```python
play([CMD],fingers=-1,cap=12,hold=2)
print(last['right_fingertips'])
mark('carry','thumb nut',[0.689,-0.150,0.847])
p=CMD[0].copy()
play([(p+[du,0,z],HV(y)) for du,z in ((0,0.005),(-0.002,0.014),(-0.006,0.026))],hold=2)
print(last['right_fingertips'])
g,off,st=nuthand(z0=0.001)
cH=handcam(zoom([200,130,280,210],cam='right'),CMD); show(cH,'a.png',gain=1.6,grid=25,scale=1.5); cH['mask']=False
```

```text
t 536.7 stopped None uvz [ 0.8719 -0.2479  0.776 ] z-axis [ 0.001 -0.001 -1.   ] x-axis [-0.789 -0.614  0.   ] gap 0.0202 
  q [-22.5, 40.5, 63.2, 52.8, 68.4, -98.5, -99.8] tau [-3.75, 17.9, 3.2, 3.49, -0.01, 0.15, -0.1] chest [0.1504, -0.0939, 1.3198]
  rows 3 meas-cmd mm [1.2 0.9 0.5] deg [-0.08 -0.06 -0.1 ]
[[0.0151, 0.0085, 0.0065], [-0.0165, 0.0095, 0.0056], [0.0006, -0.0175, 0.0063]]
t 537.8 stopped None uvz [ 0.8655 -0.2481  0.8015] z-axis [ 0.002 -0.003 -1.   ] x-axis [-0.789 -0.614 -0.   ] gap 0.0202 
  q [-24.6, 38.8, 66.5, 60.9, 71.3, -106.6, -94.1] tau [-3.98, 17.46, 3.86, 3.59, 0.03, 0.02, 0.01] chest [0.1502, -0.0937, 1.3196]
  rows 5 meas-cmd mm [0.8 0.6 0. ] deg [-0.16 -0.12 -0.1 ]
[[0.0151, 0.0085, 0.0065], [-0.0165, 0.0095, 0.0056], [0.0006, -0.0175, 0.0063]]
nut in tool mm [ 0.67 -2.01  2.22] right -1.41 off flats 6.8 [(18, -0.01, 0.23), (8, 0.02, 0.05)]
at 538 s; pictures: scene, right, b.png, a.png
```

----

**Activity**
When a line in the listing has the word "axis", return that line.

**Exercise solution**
t 536.7 stopped None uvz [ 0.8719 -0.2479  0.776 ] z-axis [ 0.001 -0.001 -1.   ] x-axis [-0.789 -0.614  0.   ] gap 0.0202 
t 537.8 stopped None uvz [ 0.8655 -0.2481  0.8015] z-axis [ 0.002 -0.003 -1.   ] x-axis [-0.789 -0.614 -0.   ] gap 0.0202 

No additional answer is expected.